OSCC can have an impact on this issue. Special thanks to the Springfield Chamber for working with the City of Springfield to testify and to the Klamath County Chamber who submitted a letter in opposition, which you can view here. OSCC encourages Chambers to send letters testifying against this bill to the Joint Ways and Means Subcommittee on Natural Resources email@example.com with customized information on how this bill will effect your members. Testimony must be submitted by Wednesday May 24th at 12pm. Talking points on HB 2269 are provided here.
Diesel engine regulations: SB 1008 popped up again and is the subject of new negotiations. As it stands now, the bill simply requires the state to do an inventory of all off-road diesel engines in Oregon. OSCC believes it is premature to engage in diesel engine regulation without taking inventory of off-road engines in use throughout the state. But environmental proponents are hoping to score some kind of win with diesel engines, so the bill is undergoing 11th hour discussion and negotiation. OSCC is actively engaged in this issue.
Liability Costs / Damage Awards: We received notice late Friday that the trial lawyers would take yet another stab – their third – at trying to increase damage awards for negligence and personal injury lawsuits. It appears that having been defeated with SB 487, then SB 737, the trial lawyers will try and stuff their amendments into HB 2807 this week. This is a perfect case-in-point on why organizations need to stay vigilant until the final gavel drops. The bill is designed to pierce policy limits and force companies to settle out of court even on marginal claims.
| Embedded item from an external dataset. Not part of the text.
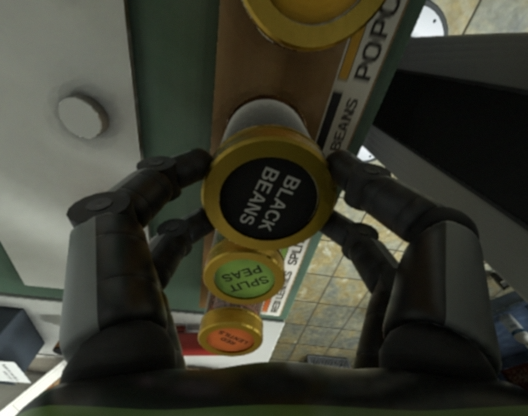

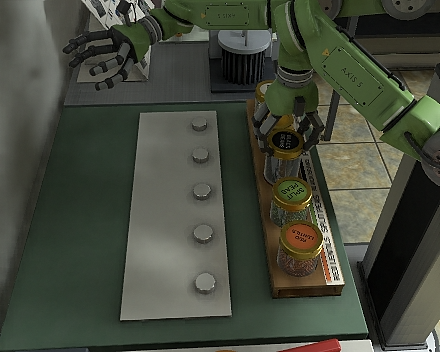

The battle over the use of TRT funds is picking up steam in the House Revenue Committee. As anticipated, HB 2064 was unveiled last week with several amendments that would change current parameters around use of TRT funds. The -1 amendments would allow TRT dollars to be spent on an expanded list of tourism-related expenditures not related to tourism promotion. The -2 amendments would increase local government share of future TRT revenues to 50 percent (currently it’s locked in at 30 percent). But at the end of the hearing, the committee did not adopt any amendments or take action on the bill.
OSCC will keep close watch on this issue as it develops.
OSCC is actively engaged in the business tax reform discussion with Senator Mark Hass. There are several competing proposals to reform business taxes, all of which contemplate a new Gross Receipts Tax (GRT). The GRT discussion is inching along. Despite assertions in the Oregonian that a compromise deal is in the works, it still remains a faraway possibility.
The progressive Democrats oppose Hass’ plan because it raises far too little in revenue. The Republicans have no intention of voting for tax increases when revenue is streaming into the state (see revenue forecast discussion above).
OSCC wants to emphasize that these discussions are extremely fluid and there is nothing set in stone. Any GRT proposal at this stage would be predicated on budget cuts/government efficiencies that are not materializing at this point.
Other tax legislation of concern includes HB 2067, which blacklists certain countries as ‘tax havens’ and increases tax burden on companies with Oregon affiliates located in these tax havens, and HB 2019, which requires the public disclosure of Oregon sales and Oregon taxes of any company that avails itself of at least $1,000 in Oregon tax credits. OSCC joins its business association partners in opposition to these bills.
Government Cost Savings
OSCC sees no progress to-date on PERS reform, health care cost savings, state hiring freezes, etc. Proposals and ideas are being tossed around loosely but there has been absolutely no concrete policy development or leadership around any of these ideas.